Expert:  Jane Lefler replied 1 year ago.

It is possible it is a combination of the two. Many dogs are aggressive with people they don't know.

I did forget to mention the medical causes for sudden aggression which may be an issue here. Sudden aggression can be the result of a thyroid condition. . Read more on these conditions here:

More structured obedience training does help with fear aggression as well. It helps the dog gain self confidence as he learns that when you say one thing, you want him to do a specific thing. Your reward him with calm attention and hot dog slivers. Obedience training is never a wrong choice and can only help the situation.

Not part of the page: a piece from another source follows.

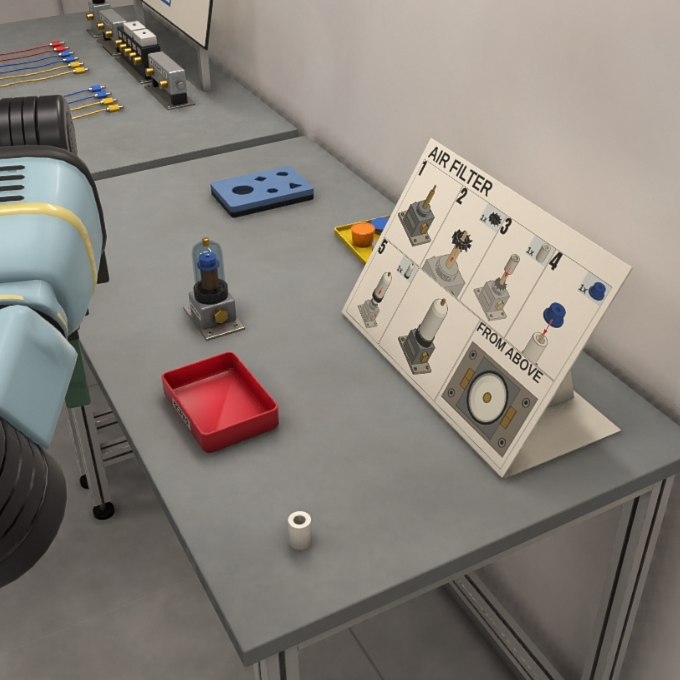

You have to get him off the furniture. Believe me, it will help. Try my suggestions and see if you don't see some improvement. Use them hot dog slivers as treats and he'll gladly be obeying you to get them. Give commands to get him to do things you want like command him to come if you want him off furniture. If someone wants to give him affection, make him obey a command first and make him get down when you are done petting hiim. It shouldn't be HIS decision on whether he is on the furniture or not. It should be the human's choice. So even if you want to pet him, if he jumps up without your permission, you have to make him get down before you invite him back up. This lets him see it is not his decision but yours. Dogs don't always like being in charge of themselves. They like when someone takes many decisions away from them.

I should also mention that just leaning over a dog can be viewed as an aggressive gesture by a dog. You should crouch down in front of them and invite them to you rather than lean over them to put a leash on or pet them.

Expert:  Jane Lefler replied 1 year ago.
I'm just following up on our conversation about your pet. How is everything going?
Jane Lefler
Expert:  Jane Lefler replied 1 year ago.

Just a quick follow up to see how things are going with your dog and if you had time to have his thyroid checked yet.